Diagnostic Evaluation

Plain radiograph is usually sufficient for diagnosis. CT scan may be necessary in some instances in which the extent of the fracture is unclear.

Pearl to Know

Salter 4 fracture has a poorer prognosis as the fracture passes from the metaphysis, across the physis into the epiphysis and exits into the joint, damaging the physis and articular cartilage. This fracture may not be evident on plain Xray. CT scan may be helpful in confirming the extent of the fracture and the diagnosis. Physical examination usually demonstrates mild swelling and tenderness with the child refusing to use the affected body part.

Treatment and Recommended Follow-Up

Because this fracture crosses the physis and the joint surface, accurate anatomic reduction is necessary to avoid growth problems including shortening and angulation of growth. Reduction is necessary to avoid premature arthritis of the joint.
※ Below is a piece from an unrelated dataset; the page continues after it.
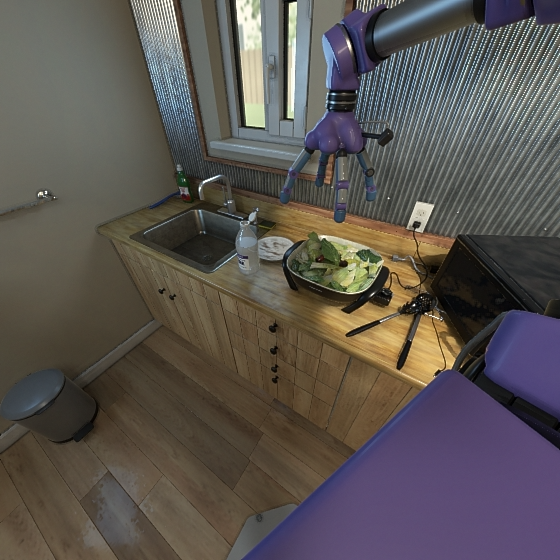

Salter Harris type 4 fractures have a poorer prognosis compared to Salter types 1,2,3. The physis injury may result in growth irregularity resulting in shortening or angulation and the joint injury may predispose to early mechanical arthritis of the joint. Following orthopaedic treatment the child should be followed for at least one year to detect early growth plate irregularities.


Salter 5 Fracture


The Salter 5 fracture is relatively rare; it is a severe injury to the physis due to axial compression, crushing the physis. Growth plate problems are relatively frequent after this injury. Careful follow-up is necessary. Radiographs are often insufficient to make a conclusive diagnosis, a CT scan or MRI may aid diagnosis (see diagnostic evaluation).


Signs and Symptoms

This fracture usually presents with relatively little swelling. It presents with local pain, refusal to use the injured body part despite minimal radiographic signs, and tenderness on examination.

Diagnostic Evaluation

Plain radiograph may not be sufficient for diagnosis. CT scan may be necessary in some instances to confirm the diagnosis.

Pearl to Know

Salter 5 fracture is a pure compression injury with force compressing the epiphysis of a bone. This fracture may not be evident on plain Xray. MRI may be helpful in confirming the diagnosis. Physical examination usually demonstrates mild swelling and tenderness with the child refusing to use the affected body part.

Treatment and Recommended Follow-Up

Cast or splint is usually sufficient. Immobilization for 4 to 6 weeks is required. Careful follow-up for not less than one year is necessary so that early intervention can be initiated if a growth arrest occurs. Salter Harris type 5 fractures usually have a poor prognosis resulting in early growth plate arrest with limb length shortening. The child should be followed for at least one year for early detection of growth plate problems.